MEMORANDUM**
Washington state prisoner Rory L. Mickens appeals pro se the district court’s summary judgment for defendants in his 42 U.S.C. § 1983 action alleging that prison officials failed to protect him from an assault by another inmate. We have jurisdiction pursuant to 28 U.S.C. § 1291. We review de novo, Lopez v. Smith, 203 F.3d 1122, 1131 (9th Cir.2000) (en banc), and we affirm.
The district court properly granted summary judgment for defendants because Mickens failed to raise a genuine issue of material fact as to whether prison officials were deliberately indifferent to his safety. See Farmer v. Brennan, 511 U.S. 825, 834, 114 S.Ct. 1970, 128 L.Ed.2d 811 (1994). Although Mickens attests that he told correctional officer Van Ogle on one occasion that he generally feared an assault, he *693admits that he did not provide the name of a specific person who threatened him, and did not request protective custody. See Berg v. Kincheloe, 794 F.2d 457, 459 (9th Cir.1986) (holding that deliberate indifference does not require that an official “believe to a moral certainty that one inmate intends to attack another at a given place at a time certain before that officer is obligated to take steps to prevent such an assault. [However], he must have more than a mere suspicion that an attack will occur”).

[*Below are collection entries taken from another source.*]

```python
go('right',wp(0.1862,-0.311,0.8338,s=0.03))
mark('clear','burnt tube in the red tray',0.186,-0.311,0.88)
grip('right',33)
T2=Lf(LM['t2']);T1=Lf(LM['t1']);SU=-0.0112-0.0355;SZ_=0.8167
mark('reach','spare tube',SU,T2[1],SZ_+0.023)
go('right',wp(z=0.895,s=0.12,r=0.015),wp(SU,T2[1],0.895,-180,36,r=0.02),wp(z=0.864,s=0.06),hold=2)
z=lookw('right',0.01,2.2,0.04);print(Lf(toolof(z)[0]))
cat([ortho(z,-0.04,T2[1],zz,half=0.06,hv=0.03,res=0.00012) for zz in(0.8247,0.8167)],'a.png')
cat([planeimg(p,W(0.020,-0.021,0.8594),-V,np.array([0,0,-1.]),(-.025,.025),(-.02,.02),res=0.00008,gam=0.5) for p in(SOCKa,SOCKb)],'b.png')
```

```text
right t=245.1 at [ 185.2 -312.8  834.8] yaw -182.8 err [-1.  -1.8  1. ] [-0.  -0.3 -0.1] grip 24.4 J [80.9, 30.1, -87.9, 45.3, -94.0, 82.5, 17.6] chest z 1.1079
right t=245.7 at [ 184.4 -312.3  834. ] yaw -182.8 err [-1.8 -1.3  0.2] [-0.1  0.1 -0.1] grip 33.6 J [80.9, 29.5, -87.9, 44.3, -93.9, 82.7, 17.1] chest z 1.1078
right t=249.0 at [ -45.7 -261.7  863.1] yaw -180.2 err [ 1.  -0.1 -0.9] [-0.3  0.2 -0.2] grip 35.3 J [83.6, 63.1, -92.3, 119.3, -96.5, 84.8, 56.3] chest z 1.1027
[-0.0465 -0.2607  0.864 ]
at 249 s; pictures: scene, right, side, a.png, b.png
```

Mickens’s contention that the district court abused its discretion by denying his request to appoint counsel lacks merit because he failed to demonstrate “exceptional circumstances” or a likelihood of success on the merits. See Terrell v. Brewer, 935 F.2d 1015, 1017 (9th Cir.1991).
AFFIRMED.
This disposition is not appropriate for publication and may not be cited to or by the courts of this circuit except as provided by Ninth Circuit Rule 36-3.